Our findings of different timescales for adaptation at different eccentricities complement work pointing to multiple timescales at the same loci. These multiplexed dynamics have been revealed in adaptation across a variety of visual levels (Bao & Engel,
2012; Bao et al.,
2013; Fairhall et al.,
2000; Wark et al.,
2009) as well as across various cognitive functions (Colagiorgio, Bertolini, Bockisch, Straumann, & Ramat,
2015; Kim, Ogawa, Lv, Schweighofer, & Imamizu,
2015; Körding, Tenenbaum, & Shadmehr,
2007; Ulanovsky, Las, Farken, & Nelken,
2004), and these have been tied to different functional demands. Similarly, different timescales for central and peripheral vision may indicate functional or information-theoretic significance. In particular, the different rates of adaptation in foveal and peripheral vision could be influenced by differences in the level of noise at the two loci. The timescales of visual adaptation have been found to be dependent on the variance of the stimulus distribution and the discriminability of changes in the distribution (Wark et al.,
2009). Stimuli presented in the periphery are noisier and thus have higher variance (Levi,
2008; Mareschal, Bex, & Dakin,
2008; Wardle, Bex, Cass, & Alais,
2012). Moreover, the visual periphery has less ability to separate incoming signals (Hansen, Pracejus, & Gegenfurtner,
2009; Traschütz, Zinke, & Wegener,
2012), making it harder to discriminate rapid changes in the stimulus distribution. To ensure that adaptation occurs to real changes instead of noise, peripheral processing may need to collect evidence for changes in the environment over a longer period of time.

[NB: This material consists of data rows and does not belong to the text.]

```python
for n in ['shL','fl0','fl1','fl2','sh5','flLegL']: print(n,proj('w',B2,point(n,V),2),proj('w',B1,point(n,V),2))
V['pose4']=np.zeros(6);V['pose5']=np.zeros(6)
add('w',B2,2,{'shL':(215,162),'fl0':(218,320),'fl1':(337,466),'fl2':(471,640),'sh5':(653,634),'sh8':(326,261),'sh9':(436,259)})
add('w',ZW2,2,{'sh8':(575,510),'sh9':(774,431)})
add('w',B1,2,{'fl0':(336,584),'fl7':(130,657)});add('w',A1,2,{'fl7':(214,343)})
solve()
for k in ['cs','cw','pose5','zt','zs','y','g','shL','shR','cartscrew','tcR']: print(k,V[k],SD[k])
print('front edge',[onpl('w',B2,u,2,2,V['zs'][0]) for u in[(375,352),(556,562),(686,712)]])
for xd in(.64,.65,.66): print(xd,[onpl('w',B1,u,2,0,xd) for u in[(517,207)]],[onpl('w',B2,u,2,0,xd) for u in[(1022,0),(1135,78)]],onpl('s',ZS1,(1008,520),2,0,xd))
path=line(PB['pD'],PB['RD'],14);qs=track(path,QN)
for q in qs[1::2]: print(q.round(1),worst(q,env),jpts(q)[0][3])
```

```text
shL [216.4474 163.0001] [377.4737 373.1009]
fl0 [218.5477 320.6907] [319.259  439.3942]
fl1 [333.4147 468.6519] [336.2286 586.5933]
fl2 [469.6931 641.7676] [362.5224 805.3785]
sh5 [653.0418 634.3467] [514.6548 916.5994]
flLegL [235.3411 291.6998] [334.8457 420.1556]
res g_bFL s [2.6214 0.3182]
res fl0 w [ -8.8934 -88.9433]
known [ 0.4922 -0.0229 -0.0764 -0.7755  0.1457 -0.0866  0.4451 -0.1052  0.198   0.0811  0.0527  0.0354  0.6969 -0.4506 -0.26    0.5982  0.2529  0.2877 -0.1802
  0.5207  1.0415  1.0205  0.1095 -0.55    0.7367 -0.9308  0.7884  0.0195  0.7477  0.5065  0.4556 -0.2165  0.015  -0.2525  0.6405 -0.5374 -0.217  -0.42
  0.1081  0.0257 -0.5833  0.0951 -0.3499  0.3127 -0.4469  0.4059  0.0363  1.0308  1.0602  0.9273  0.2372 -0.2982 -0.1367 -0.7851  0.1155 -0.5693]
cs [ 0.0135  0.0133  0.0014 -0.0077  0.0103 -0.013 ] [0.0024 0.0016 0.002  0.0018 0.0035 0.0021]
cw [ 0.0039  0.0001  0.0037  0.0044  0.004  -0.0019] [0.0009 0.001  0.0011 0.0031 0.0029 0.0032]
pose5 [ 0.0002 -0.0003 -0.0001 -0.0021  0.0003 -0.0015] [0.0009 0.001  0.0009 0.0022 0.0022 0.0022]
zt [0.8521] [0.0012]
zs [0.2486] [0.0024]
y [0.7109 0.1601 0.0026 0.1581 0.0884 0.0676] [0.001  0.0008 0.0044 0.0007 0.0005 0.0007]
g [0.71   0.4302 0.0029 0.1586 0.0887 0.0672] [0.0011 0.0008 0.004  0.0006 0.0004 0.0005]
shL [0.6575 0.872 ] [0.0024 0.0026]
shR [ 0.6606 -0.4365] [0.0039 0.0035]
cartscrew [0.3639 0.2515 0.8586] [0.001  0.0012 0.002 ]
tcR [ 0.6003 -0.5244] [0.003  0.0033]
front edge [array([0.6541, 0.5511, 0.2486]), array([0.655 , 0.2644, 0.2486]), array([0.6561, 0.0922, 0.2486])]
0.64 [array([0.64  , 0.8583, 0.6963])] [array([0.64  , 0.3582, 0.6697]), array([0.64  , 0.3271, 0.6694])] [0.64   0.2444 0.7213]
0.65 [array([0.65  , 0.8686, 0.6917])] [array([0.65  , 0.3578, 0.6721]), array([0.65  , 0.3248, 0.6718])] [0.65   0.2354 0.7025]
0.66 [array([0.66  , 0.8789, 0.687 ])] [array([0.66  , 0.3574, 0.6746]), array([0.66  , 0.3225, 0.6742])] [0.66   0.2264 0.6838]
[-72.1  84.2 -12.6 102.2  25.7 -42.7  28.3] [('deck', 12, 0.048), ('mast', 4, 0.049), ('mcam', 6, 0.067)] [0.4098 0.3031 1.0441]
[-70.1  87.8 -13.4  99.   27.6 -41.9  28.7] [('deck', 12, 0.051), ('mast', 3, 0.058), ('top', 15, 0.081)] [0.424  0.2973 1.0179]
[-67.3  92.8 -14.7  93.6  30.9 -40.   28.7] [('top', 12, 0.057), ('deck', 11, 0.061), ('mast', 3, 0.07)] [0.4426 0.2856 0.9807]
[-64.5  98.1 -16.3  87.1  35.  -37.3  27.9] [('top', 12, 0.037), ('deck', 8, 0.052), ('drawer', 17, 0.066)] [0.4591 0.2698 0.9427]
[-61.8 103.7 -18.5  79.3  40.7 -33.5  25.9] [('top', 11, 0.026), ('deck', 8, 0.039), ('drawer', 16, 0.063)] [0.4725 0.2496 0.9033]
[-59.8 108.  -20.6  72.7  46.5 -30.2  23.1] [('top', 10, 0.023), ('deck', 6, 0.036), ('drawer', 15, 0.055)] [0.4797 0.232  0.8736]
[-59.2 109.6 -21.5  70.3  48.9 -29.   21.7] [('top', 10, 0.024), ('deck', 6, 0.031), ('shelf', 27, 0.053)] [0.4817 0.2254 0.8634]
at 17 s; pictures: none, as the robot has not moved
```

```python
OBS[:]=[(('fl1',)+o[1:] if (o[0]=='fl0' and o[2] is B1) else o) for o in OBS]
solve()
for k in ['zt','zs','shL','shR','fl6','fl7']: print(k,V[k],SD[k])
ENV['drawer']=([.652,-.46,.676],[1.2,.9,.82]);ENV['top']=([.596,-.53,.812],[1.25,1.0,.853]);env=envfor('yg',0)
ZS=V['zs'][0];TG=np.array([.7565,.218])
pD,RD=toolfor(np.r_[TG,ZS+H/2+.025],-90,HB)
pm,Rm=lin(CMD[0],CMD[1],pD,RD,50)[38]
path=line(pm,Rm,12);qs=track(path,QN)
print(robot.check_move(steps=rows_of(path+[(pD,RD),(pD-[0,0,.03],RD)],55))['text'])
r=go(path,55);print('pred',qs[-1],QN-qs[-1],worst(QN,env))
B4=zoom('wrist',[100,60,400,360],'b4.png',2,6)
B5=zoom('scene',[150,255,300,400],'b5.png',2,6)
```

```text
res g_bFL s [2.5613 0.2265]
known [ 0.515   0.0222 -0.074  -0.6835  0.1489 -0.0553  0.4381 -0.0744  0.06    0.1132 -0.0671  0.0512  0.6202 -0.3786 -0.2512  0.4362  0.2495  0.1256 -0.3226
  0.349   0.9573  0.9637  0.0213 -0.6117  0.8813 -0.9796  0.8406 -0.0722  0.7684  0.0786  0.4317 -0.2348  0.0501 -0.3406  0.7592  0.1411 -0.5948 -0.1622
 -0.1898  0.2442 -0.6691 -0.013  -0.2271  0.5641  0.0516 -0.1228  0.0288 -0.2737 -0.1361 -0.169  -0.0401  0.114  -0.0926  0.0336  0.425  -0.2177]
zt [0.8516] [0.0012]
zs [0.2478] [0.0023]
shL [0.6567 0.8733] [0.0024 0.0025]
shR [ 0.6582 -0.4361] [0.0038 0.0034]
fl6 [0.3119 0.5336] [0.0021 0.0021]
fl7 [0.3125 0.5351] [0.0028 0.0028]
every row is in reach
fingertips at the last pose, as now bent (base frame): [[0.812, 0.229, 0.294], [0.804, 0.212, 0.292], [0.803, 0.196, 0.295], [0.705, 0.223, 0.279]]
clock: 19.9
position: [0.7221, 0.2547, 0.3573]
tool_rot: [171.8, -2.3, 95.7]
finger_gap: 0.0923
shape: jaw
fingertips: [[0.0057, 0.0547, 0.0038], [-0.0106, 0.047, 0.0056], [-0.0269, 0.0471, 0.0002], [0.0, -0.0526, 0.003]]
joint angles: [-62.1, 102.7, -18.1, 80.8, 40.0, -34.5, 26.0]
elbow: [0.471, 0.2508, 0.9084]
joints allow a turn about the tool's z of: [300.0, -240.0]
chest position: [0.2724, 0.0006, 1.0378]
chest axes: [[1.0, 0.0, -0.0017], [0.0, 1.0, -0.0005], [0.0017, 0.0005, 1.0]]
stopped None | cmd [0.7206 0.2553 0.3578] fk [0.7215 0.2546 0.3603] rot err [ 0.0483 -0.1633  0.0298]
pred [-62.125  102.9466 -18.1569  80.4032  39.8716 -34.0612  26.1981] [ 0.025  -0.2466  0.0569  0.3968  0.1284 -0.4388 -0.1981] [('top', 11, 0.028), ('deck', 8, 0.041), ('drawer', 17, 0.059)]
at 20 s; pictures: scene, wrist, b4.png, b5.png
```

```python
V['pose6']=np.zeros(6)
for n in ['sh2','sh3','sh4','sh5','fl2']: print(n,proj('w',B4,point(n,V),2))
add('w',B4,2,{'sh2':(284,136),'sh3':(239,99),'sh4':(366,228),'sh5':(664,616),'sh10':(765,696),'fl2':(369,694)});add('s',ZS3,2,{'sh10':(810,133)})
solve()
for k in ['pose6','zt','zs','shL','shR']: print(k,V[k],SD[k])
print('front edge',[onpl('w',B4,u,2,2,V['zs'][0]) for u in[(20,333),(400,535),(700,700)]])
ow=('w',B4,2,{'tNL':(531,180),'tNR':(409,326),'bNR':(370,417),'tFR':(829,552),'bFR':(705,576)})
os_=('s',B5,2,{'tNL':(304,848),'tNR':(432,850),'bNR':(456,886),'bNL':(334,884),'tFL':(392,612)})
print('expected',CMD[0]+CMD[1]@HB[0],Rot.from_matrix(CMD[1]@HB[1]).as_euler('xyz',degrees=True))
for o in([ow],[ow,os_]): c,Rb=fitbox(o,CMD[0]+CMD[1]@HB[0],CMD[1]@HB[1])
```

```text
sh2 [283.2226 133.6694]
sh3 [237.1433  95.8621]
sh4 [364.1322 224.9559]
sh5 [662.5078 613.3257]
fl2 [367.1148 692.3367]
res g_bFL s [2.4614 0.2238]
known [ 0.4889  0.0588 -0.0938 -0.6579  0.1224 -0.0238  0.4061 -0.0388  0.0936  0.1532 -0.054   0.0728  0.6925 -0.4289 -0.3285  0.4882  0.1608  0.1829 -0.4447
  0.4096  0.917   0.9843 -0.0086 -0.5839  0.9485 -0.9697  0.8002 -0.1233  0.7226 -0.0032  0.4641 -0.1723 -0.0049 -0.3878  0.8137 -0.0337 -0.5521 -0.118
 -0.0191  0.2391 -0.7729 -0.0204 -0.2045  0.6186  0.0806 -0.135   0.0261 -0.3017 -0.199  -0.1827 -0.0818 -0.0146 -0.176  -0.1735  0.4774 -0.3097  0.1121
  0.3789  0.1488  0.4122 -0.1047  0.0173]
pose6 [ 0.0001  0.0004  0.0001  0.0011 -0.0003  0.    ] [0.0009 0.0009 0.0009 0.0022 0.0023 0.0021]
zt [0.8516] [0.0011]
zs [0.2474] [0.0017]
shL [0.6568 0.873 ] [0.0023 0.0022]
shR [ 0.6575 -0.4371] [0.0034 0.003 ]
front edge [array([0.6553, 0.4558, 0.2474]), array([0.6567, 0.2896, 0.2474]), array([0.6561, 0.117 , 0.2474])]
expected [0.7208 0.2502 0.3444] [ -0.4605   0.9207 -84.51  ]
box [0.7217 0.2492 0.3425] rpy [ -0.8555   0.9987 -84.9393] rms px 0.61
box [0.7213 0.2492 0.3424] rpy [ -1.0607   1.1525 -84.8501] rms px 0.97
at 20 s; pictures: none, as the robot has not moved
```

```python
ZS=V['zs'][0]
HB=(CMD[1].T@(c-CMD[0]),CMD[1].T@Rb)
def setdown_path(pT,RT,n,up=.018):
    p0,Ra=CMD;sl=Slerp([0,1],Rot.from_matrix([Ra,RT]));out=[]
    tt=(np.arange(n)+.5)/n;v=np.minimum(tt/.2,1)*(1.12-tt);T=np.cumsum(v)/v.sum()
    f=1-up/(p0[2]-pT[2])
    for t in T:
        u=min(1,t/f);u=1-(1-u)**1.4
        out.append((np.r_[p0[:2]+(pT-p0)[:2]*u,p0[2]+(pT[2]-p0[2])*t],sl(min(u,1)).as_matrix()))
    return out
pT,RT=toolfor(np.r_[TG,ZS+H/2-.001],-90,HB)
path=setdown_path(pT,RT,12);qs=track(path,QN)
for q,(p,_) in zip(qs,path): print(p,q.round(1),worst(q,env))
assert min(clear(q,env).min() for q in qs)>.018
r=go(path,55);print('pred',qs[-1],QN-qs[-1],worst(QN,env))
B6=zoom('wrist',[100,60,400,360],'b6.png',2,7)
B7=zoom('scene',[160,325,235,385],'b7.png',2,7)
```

Thus, neurons responding to peripheral signals may have a longer encoding time window (Panzeri, Brunel, Logothetis, & Kayser,
2009), and these differences may also apply to network dynamics (Whitmire & Stanley,
2016). As a result, peripheral adaptation may accumulate evidence over longer timescales in order to recalibrate to changes in the same visual environment.